Apreciamos a Natureza pela sua beleza e pelo sustento que nos dá. E a celebração do Tempo da Criação convida-nos a aprofundar o nosso relacionamento com a Natureza, uma vez que através dessa podemos fazer uma experiência particular da presença de Deus. Mas, se a Natureza contém em si uma linguagem através da qual Deus nos fala, seremos capazes de escutar, através dela, o quanto Deus nos diz que ama? Não é fácil.
Se um pôr-do-sol nos deslumbra, um furacão amedronta-nos. Se uma flor nos faz sorrir, uma vespa que zumbe assusta-nos. Como posso escutar Deus a dizer pela Natureza que me ama quando, por vezes, sinto medo e repugnância?
Uma mosca pode importunar, mas, quando vista ao microscópio, pode deslumbrar. Dizia o jesuíta John Needham (1713-1781) que «embora a Natureza, dirigida pelo seu Criador, tenha uma fecundidade que se desdobra para lá das fronteiras da nossa imaginação e é manifestada continuamente por um desenvolvimento sucessivo de corpos organizados, infinitos na sua variedade bem como nos seus números, há, no entanto, uma uniformidade tal em todas as suas produções, que não só a escala das diversas espécies dos seres visíveis é composta de modulações intermináveis e imperceptíveis, como também há uma total harmonia entre os diversos indivíduos de todos os Mundos» (em Deus ao microscópio de Clara Pinto-Correia, Quasi, 2002, p. 32).

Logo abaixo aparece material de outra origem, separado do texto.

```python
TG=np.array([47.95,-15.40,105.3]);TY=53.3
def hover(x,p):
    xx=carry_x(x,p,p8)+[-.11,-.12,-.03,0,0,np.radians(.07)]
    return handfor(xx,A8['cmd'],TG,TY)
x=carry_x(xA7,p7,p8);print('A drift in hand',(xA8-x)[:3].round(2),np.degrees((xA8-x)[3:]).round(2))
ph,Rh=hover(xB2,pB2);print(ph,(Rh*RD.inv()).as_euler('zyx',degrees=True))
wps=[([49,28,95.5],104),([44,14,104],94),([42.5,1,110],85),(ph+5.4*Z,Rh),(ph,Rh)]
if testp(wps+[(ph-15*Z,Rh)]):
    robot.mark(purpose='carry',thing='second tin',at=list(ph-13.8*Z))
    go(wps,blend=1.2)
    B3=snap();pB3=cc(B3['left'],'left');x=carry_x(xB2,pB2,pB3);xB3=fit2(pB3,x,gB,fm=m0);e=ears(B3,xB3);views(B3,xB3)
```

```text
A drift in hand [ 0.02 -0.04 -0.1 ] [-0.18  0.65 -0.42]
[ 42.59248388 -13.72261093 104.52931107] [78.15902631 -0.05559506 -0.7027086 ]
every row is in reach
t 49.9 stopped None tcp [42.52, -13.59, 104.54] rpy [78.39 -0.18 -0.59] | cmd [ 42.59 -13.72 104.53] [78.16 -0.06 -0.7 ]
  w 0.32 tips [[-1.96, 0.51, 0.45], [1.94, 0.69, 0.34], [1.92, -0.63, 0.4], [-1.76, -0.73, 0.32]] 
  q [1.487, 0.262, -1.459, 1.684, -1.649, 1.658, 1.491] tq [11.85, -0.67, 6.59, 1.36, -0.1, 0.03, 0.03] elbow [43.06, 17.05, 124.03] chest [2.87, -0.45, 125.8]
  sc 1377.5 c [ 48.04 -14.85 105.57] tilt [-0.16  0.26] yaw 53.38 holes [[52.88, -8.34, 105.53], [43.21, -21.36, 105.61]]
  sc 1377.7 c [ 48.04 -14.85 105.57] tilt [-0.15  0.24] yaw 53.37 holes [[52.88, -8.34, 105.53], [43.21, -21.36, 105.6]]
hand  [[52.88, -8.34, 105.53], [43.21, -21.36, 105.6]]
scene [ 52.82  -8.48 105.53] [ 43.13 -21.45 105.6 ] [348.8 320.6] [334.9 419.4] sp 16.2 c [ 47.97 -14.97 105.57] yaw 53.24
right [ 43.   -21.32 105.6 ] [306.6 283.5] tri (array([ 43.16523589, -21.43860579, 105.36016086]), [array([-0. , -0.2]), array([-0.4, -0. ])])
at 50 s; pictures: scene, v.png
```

Quando Needham usa a expressão «dirigida pelo Criador», é como se Deus fosse mais um maestro do que um designer, imprimindo desde sempre uma fecundidade a toda a Criação. Mas o que me questiono é: como posso viver este Tempo da Criação, de modo que as «modulações intermináveis e imperceptíveis» possam agir dentro de mim, de ti e cada um de nós?
Durante as férias decidi fazer uma longa caminhada para ir levantar uma encomenda em vez de usar o carro. Eram somente sete quilómetros e pelas contas do Google Maps daria 1h45. Pensei que seria uma oportunidade para desfrutar das imperceptibilidades que o relacionamento com a Natureza oferece e pensei ser, também, uma oportunidade para viver um momento a sós com Deus por meio da Natureza, mas não estava a conseguir. De cada vez que passava por uma casa, antecipava o susto de ver um cão a ladrar e de o portão poder estar aberto. Num momento passou por mim um zangão com o seu forte zumbido que me pregou um susto. E quando no final da viagem vi ovelhas a pastar, só pensava: «Onde estará o cão que as guarda?» Apesar de todas as orações bonitas sobre a Criação, nada substitui esta experiência de ultrapassarmos o medo que sentimos pelos caminhos desconhecidos que trilhamos por entre as árvores.
Quando regressava por outro caminho, a um dado momento, abandonei o medo e confiei totalmente na Vontade de Deus. Se isso representasse uma dentada de cão, assim fosse. Mas a experiência mudou. A observação de cada detalhe sem medo levou-me a amar a Criação e, na contemplação, era como se a Natureza respondesse ao meu silencioso amor, recriando-me. Respirei o ar puro e, recriado, continuei a caminhar.